やけに厳重なゲートであったが電子ロックなど壊れていたのでそのまま通り抜けロビーに出た。

ここも最初に居た施設と似た作りであった。


そして剛は、入口正面の壁に大きく記されたマークが視界に入った瞬間言葉を失った。


そこには見知った会社のロゴが記されていたのだ。



BFカンパニー。


それは、


剛の祖父が創始した会社であったのだ。



「マジかよ…」


BFカンパニーとは、後藤剛の祖父、後藤源ごとう げんが一代で築きあげた、主に宇宙事業を扱う会社であった。


剛も小さい頃から何度も祖父や父に連れられて会社や工場に出入りしたことがあった。

会社のマークを見てしまえばなるほど施設の作りに既視感を覚えないこともない。

今まで見てきた会社などの内装と、どことなく雰囲気が似ているような気がしてきた。


しかし剛の混乱はますます強まったといってよい。

人も見当たらず街も壊れているという理解不能な状況の中に、よく知る要素が紛れ込んでいたのだ。

今いる世界は、自分が元々生活していた世界とは別物である、という結論に落ち着こうとしていた思考に水を差された気分だ。

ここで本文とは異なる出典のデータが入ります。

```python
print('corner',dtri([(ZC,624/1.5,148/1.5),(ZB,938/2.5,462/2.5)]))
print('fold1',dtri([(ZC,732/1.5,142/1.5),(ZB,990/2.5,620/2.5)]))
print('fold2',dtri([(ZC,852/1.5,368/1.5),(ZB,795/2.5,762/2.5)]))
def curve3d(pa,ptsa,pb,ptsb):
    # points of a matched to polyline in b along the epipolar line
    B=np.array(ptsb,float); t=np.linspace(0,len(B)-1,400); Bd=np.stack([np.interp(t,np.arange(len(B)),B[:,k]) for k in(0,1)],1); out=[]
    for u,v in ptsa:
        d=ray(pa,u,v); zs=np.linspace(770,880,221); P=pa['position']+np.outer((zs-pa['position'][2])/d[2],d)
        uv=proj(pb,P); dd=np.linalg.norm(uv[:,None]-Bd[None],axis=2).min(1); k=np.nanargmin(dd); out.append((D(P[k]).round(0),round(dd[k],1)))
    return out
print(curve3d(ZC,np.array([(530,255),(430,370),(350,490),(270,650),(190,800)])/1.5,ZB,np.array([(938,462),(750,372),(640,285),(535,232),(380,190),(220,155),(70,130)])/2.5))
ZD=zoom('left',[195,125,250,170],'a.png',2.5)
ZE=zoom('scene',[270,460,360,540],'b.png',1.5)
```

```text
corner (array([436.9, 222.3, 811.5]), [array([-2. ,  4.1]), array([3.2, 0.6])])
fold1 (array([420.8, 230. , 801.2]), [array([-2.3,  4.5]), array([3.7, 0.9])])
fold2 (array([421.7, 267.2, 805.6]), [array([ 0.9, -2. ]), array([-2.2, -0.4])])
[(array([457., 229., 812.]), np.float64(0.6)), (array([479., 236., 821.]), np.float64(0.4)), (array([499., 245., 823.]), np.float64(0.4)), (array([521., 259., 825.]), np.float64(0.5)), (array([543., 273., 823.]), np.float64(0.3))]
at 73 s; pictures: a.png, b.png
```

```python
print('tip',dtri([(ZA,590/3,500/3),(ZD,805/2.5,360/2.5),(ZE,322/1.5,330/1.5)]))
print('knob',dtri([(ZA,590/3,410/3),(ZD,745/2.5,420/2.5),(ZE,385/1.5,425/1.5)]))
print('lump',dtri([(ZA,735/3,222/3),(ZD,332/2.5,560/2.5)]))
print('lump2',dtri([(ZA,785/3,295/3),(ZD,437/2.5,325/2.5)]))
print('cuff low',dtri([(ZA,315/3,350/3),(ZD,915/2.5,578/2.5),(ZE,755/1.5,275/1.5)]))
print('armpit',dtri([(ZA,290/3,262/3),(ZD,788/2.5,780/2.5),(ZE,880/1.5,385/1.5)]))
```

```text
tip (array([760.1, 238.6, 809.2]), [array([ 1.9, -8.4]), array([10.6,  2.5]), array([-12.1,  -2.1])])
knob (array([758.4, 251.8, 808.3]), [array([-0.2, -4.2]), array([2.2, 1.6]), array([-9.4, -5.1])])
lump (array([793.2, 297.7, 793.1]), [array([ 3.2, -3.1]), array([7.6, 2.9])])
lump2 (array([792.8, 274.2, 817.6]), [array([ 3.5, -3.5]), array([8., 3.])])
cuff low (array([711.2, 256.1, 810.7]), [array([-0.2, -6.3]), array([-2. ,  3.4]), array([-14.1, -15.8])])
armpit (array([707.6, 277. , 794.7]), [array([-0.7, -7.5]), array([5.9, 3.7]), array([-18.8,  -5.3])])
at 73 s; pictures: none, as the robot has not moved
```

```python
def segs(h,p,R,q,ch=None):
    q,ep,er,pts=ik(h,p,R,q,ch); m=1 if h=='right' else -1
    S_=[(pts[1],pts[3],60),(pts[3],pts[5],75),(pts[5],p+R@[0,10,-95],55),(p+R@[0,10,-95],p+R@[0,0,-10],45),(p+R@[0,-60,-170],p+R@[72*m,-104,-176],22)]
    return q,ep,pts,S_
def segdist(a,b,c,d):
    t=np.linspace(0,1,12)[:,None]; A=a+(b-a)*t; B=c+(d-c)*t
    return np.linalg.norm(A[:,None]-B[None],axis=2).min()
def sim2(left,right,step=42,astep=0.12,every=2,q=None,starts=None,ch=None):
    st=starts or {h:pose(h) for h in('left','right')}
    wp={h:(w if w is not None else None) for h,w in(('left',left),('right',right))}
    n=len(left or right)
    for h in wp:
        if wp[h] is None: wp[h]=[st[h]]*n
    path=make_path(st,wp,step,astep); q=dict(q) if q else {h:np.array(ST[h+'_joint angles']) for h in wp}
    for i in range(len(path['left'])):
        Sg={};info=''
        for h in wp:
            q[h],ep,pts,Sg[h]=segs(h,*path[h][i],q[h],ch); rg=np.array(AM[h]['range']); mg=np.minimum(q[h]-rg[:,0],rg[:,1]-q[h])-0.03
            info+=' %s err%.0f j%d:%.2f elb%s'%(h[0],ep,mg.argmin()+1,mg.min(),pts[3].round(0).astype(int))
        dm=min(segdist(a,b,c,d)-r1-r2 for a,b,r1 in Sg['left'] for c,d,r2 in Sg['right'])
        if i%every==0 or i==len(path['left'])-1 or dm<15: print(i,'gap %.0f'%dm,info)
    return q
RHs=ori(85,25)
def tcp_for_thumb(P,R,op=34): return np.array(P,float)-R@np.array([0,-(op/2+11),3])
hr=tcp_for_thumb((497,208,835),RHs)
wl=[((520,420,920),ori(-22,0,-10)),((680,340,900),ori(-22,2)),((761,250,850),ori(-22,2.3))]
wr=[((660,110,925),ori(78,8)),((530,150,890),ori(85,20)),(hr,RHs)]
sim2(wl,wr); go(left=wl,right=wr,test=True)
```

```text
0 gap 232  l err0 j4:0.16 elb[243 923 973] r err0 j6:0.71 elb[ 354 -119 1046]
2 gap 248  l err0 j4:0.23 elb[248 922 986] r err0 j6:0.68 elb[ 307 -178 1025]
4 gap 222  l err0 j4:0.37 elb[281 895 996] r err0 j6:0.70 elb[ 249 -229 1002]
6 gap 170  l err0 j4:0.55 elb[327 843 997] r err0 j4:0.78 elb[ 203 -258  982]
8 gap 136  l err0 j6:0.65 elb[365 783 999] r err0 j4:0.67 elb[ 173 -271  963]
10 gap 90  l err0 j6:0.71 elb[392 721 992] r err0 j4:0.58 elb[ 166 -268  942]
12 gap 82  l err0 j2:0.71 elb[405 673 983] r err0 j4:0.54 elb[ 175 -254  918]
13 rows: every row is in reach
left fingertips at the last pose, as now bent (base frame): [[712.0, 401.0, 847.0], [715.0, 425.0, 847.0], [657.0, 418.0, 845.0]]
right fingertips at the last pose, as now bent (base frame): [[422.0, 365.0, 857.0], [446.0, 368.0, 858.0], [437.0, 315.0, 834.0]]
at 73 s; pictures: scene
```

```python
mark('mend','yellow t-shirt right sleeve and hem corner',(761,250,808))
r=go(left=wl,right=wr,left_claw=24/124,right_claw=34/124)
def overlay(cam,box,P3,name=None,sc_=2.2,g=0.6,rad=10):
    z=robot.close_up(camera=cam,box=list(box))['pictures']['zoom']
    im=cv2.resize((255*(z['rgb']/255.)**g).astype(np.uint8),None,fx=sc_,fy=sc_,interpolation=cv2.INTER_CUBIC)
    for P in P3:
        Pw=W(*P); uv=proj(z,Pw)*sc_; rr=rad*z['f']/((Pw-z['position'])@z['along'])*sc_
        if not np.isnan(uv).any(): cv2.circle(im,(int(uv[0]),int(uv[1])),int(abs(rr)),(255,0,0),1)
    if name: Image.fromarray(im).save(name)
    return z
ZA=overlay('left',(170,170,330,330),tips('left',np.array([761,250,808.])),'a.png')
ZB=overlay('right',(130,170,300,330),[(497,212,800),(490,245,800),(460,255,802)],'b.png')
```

ますます混乱してきた剛の頭を、さらにこんがらがらせる出来事が起こる。


ガタン。


背後から何かが倒れる音が聞こえた。


慌てて振り向く。

自然と体は左半身の戦闘体勢に構える。

剛は格闘技の経験者であった。


コツ、コツン、コツ、コツン。


誰かが足を引きずりながら歩くような音が聞こえてくる。


ここにきて初めて人に出会えるのか、はたまた別の何かか。


剛は期待と恐れがない交ぜになった心持ちで、足音が響いて来る通路の入口を凝視していた。


やがて、


姿を現したのは、


見覚えのあるメイドであった。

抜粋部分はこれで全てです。